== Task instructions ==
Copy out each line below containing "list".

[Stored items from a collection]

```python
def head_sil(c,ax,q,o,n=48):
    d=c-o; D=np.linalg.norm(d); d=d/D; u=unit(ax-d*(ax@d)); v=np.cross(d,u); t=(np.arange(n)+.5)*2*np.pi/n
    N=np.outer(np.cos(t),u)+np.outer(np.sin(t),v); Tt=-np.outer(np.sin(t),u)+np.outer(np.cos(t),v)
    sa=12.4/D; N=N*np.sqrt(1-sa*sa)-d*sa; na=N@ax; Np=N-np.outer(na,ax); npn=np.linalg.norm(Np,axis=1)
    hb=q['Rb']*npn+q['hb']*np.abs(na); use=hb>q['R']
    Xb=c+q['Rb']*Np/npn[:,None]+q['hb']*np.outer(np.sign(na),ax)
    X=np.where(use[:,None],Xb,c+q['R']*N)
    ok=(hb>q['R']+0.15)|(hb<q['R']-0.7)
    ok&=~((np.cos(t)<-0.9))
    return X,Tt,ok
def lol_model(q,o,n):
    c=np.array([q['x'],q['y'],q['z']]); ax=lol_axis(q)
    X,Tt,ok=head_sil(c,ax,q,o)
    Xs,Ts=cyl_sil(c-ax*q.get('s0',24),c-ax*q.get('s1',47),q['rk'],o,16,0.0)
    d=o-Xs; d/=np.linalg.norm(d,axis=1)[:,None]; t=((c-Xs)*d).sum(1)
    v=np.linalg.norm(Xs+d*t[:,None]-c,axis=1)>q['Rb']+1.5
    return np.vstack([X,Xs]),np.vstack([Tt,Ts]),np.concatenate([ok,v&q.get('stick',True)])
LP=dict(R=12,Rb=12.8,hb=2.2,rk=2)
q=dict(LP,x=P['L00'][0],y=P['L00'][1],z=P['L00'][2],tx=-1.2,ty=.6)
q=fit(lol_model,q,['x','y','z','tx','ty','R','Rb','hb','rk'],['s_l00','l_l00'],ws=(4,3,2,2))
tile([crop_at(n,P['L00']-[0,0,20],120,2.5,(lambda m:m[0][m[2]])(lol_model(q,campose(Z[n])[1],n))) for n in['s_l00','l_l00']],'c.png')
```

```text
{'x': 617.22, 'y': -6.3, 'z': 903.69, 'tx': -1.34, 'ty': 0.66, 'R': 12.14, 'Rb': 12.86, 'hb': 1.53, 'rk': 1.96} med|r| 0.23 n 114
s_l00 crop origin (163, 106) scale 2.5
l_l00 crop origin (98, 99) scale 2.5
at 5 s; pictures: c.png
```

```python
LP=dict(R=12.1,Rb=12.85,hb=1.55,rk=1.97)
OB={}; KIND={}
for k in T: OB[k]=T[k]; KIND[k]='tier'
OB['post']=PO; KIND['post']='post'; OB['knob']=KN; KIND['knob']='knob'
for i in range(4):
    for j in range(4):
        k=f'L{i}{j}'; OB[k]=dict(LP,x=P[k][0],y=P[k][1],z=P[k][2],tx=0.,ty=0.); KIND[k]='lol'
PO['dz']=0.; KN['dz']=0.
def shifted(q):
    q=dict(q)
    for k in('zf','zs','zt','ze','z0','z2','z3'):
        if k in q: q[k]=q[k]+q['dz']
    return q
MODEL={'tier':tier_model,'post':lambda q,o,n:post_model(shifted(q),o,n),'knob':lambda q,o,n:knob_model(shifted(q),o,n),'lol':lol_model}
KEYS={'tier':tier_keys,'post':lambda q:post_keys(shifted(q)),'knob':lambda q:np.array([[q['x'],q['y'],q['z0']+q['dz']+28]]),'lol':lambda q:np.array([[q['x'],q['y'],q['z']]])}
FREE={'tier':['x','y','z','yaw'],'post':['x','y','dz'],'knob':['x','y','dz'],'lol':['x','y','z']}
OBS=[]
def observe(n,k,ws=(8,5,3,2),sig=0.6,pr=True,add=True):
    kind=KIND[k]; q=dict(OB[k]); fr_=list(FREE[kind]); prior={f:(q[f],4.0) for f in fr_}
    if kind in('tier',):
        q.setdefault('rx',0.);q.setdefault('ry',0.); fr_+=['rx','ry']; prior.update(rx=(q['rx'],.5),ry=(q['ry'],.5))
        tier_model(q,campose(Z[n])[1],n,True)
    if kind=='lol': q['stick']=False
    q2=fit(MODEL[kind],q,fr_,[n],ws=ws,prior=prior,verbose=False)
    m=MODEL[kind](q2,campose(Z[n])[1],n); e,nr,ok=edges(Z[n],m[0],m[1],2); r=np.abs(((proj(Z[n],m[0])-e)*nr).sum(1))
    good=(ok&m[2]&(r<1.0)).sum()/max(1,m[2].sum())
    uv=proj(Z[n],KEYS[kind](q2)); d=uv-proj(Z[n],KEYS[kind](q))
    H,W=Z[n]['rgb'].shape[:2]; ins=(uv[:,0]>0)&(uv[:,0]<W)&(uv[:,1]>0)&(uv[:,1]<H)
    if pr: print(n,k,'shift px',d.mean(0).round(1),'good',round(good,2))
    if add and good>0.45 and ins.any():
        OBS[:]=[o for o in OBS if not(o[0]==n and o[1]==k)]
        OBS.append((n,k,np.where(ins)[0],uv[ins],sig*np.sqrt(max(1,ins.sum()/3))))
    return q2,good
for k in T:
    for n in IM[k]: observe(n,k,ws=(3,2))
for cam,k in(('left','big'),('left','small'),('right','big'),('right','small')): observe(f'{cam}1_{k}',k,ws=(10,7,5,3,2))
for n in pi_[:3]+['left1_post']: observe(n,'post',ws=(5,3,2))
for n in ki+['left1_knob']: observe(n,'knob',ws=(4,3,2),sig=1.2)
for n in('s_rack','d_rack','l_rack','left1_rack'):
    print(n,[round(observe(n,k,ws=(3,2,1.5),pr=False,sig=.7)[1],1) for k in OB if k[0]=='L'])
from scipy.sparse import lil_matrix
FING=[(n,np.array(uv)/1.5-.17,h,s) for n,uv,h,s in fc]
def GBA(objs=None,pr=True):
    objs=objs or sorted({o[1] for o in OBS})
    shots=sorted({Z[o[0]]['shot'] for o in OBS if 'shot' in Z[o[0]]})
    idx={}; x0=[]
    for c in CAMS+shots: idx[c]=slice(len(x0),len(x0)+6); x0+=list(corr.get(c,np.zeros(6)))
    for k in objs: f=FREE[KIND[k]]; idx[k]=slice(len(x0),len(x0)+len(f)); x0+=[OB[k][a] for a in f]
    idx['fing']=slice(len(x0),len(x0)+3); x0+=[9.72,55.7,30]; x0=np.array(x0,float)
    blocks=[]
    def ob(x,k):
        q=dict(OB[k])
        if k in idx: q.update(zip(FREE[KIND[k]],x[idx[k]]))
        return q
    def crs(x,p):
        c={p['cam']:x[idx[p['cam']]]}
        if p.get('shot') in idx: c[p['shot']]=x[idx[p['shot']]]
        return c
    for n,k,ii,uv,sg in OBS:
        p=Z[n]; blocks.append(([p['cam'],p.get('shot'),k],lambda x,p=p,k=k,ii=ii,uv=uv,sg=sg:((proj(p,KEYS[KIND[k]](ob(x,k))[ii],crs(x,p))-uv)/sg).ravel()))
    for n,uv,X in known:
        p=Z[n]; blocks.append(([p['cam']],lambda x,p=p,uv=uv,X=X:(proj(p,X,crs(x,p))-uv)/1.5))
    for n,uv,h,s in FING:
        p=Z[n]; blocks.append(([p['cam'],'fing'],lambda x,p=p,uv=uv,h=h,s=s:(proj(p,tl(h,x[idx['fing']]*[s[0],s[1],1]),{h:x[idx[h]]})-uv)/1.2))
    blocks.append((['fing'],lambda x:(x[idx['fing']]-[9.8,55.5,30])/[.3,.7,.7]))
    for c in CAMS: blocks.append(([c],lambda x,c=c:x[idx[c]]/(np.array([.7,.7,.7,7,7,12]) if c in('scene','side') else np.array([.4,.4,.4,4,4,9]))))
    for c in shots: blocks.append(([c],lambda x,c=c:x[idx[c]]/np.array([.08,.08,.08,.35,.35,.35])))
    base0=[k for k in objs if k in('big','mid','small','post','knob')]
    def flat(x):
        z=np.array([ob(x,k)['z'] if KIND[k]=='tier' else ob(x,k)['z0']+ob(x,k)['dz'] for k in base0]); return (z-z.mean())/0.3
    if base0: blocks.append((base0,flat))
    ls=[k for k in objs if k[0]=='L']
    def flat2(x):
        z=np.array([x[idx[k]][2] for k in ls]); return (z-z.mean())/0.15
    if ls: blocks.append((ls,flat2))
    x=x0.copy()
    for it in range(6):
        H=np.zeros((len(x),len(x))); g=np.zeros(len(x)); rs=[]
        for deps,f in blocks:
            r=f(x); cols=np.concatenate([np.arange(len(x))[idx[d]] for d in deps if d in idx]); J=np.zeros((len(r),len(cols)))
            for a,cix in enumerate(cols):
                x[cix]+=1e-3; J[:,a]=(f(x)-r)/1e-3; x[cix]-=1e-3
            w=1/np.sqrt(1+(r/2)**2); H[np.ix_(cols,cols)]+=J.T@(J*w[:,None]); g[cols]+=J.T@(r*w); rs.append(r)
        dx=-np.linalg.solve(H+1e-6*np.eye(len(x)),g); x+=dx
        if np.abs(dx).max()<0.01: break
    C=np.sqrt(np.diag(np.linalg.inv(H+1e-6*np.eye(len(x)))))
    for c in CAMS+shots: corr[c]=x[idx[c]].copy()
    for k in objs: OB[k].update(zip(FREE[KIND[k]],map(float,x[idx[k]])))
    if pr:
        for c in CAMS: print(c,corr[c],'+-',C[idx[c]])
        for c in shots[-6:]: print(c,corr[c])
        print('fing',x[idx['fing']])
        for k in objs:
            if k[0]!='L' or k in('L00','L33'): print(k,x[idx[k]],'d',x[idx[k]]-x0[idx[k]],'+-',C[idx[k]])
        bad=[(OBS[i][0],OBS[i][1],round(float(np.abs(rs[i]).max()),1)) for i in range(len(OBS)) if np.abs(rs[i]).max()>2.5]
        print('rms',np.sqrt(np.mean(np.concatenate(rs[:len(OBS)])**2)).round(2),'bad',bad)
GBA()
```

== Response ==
    kind=KIND[k]; q=dict(OB[k]); fr_=list(FREE[kind]); prior={f:(q[f],4.0) for f in fr_}
    for c in CAMS+shots: idx[c]=slice(len(x0),len(x0)+6); x0+=list(corr.get(c,np.zeros(6)))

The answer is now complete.